Светлый фон

Согнув ноги под одеялом, он писал на своих коленях, не видя того, что пишет.[801] Еще раз он хотел преобразить свой опыт в осознание. Стенографические заметки, моментальные снимки, когда через посредство его товарищей на секунду появлялась тайна, которой он был одержим. Кончик карандаша царапал его колени, он отмечал бесчисленные пощечины, которые инстинктивная жизнь раздает духу, в коротких фразах, рисующих грубый человеческий опыт, как вспышки бесконечности теневой стороны.
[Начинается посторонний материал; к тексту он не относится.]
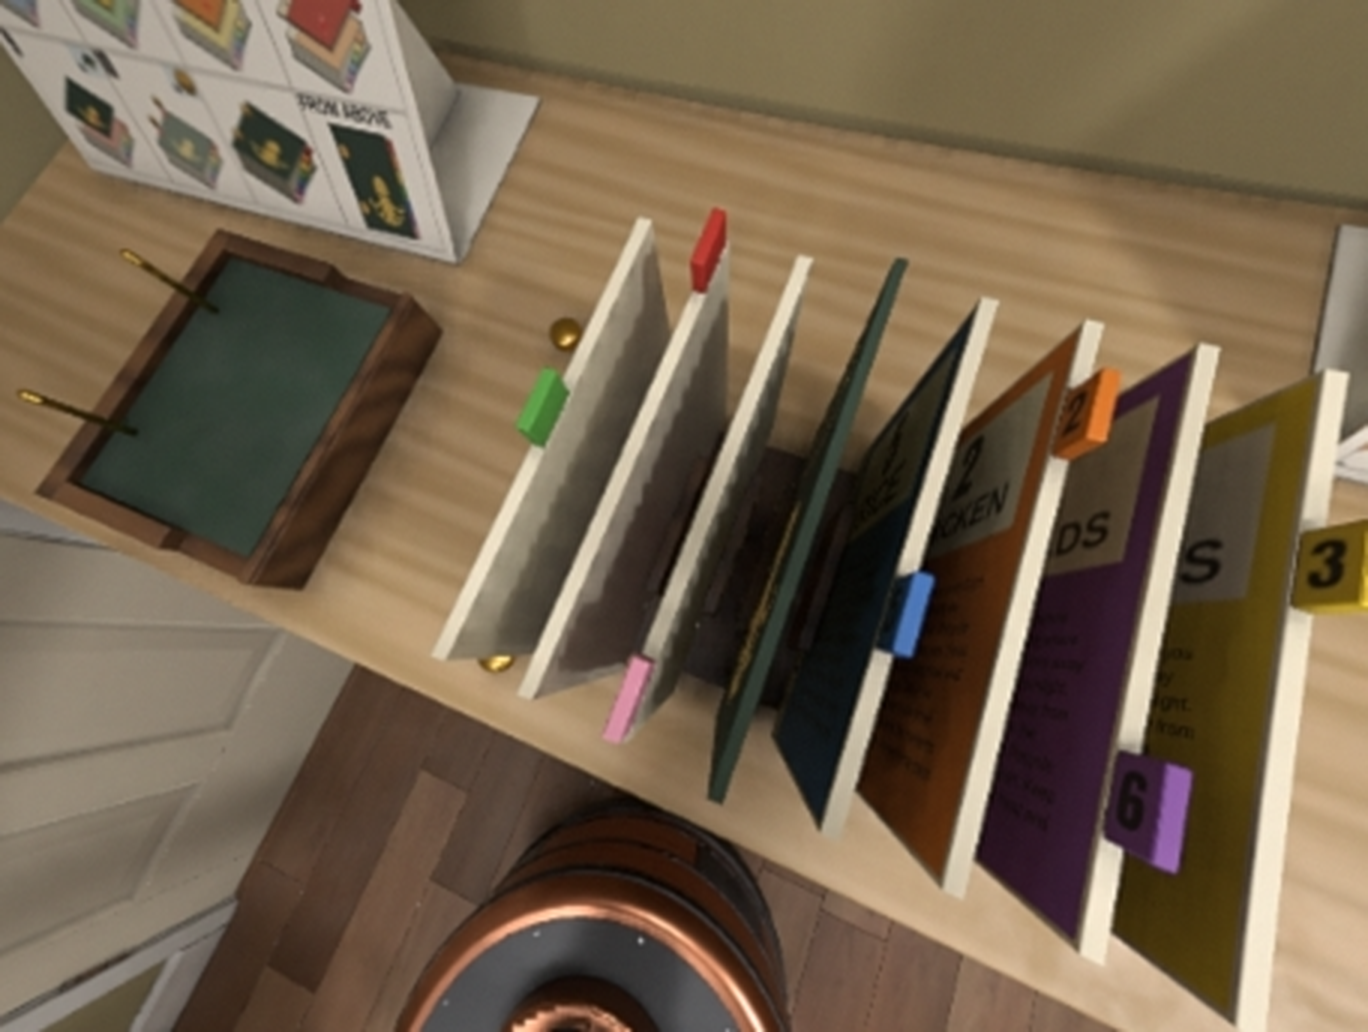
Жизнь людей была создана из внезапных радостей и горького терпения, мало кто признавал идеи; эта тоска, неотделимая от трезвого сознания, в котором Лоуренс видел само достоинство человека, была почти неизвестна человечеству; ей не было места в метафизическом рабстве там, где каждый час зависел от бедности. Арабы были другим народом, но он знал это, прежде чем идти сражаться вместе с ними; эти люди тоже были в его глазах иной расой, но к которой принадлежал он сам — и он смотрел, как смешиваются с тенью их дневные поступки, как будто следил в микроскоп за этим чуждым народом, в котором текла общая с ним кровь.
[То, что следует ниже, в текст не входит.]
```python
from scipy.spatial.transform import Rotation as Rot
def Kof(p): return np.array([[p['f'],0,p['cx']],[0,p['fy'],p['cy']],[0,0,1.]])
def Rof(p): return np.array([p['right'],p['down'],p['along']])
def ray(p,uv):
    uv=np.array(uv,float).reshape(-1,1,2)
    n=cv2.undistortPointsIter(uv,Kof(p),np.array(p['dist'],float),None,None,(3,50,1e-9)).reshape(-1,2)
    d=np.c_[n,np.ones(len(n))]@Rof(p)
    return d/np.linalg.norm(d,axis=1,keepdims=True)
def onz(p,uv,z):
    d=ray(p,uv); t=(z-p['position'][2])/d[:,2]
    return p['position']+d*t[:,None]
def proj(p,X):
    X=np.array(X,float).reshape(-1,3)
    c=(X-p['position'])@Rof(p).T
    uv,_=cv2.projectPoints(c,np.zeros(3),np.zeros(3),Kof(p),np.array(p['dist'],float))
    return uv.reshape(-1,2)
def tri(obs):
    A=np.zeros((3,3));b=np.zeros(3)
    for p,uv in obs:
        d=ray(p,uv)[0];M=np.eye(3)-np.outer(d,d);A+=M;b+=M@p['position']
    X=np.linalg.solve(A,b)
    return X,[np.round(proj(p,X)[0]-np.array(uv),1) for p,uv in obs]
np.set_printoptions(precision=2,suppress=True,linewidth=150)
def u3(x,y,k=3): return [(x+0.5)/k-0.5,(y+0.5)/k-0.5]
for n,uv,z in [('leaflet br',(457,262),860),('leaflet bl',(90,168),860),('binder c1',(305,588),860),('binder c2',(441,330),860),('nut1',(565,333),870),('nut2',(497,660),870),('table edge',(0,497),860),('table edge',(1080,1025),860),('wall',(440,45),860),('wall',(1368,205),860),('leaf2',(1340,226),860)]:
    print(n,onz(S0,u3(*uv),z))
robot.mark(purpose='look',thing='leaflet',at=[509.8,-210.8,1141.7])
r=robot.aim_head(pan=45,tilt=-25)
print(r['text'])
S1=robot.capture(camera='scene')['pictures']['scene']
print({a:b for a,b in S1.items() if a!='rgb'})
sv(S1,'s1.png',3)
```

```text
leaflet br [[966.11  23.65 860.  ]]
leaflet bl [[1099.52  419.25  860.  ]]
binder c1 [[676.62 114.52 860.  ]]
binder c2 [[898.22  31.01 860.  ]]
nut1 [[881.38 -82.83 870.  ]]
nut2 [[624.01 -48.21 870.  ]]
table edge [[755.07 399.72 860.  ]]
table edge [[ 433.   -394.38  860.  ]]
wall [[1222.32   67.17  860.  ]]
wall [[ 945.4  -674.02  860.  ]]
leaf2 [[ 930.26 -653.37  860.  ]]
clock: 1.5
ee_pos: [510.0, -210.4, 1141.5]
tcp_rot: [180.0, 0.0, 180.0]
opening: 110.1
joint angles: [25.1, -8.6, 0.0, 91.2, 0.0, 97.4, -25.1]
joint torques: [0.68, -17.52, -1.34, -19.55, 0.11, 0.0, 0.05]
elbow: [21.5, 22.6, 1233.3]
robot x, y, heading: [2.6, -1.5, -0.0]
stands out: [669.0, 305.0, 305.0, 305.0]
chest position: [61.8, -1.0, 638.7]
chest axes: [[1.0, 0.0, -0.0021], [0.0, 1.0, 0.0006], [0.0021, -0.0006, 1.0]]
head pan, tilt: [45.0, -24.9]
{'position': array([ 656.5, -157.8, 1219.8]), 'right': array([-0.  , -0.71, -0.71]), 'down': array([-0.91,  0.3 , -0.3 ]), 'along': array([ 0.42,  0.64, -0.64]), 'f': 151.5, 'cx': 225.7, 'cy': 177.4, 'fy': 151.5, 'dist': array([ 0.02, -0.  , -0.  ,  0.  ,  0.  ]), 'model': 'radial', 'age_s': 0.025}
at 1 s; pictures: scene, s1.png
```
Жестокость и унижение были, разумеется, ему достаточно знакомы, чтобы он не удивлялся, встретив их; но он встречал их как непобедимый ответ, когда спрашивал себя о вечной доле человека. Странное путешествие существа, достаточно глубоко отдаленного от мира, чтобы смотреть на лондонскую толпу так, как он смотрел бы на толпу, кишащую у фиванских врат, и пришедшего из самого отдаленного прошлого, с поля боя, принадлежавшего столь чуждому народу, с конференций, где создавал королей, в гущу элементарной массы своих, чтобы с первых шагов найти там демона! Но все же здесь у него было и нечто другое, форму чего он никогда не мог различить, и это было, возможно, то, что он пришел сюда искать; что-то более глубокое, чем зло, и что заканчивалось, быть может, появлением этих темных записок, которые казались лишь хроникой страданий.
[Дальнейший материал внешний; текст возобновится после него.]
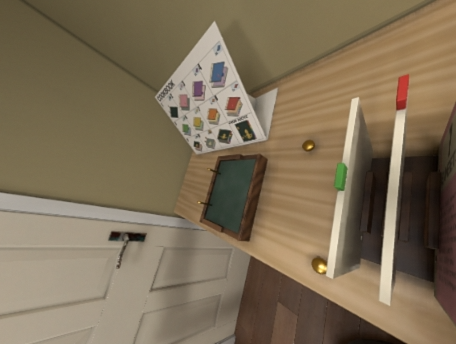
Он боялся, что связь, которая установилась между ним и рядовыми, была лишь счастливой случайностью. Но, когда он освободился со сборного пункта (где опасался, что суровость тренировки может отправить его в госпиталь, а затем — к гражданской жизни) и был назначен в школу аэрофотосъемки в Фарнборо[802], откуда его должны были направить в эскадрилью, такая же связь установилась заново. Он был умелым фотографом (отец учил его фотографии еще до того, как он отправился изучать замки Франции и Сирии). То же равнодушие ко всякой собственности, деньгам и общественному признанию, которое он проявлял на сборном пункте, та же страсть к механике и ужас перед муштрой, та же сдержанность, тот же внутренний авторитет мудреца, доброжелательного и способного к юмору, породили то же товарищество, те же дружбы. Прибытие мощного мотоцикла с коляской, предназначенной для товарищей, которых Росс обычно по желанию подвозил, даже если они были заключены в лагере («Надень штатскую шляпу и пальто, и пытайся не выглядеть как летчик[803]!») не ослабило симпатию. Чуть позже появился и граммофон: и на некоторых из его пластинок, с надписями «Девятая симфония» или «Дон Жуан» были записаны упражнения: «Направо, по четыре… Смирно! На пле-чо!»[804] Подозревали, что от него исходили несколько дружеских обращений в министерство на благо несчастных летчиков. Один сержант, про которого говорили, что когда у одного из рядовых после штрафного наряда пошла носом кровь, он ответил: «Я сделаю так, что у него и не только из носа кровь пойдет!» — был уволен: «ВВС не нуждается в личностях подобного рода»[805].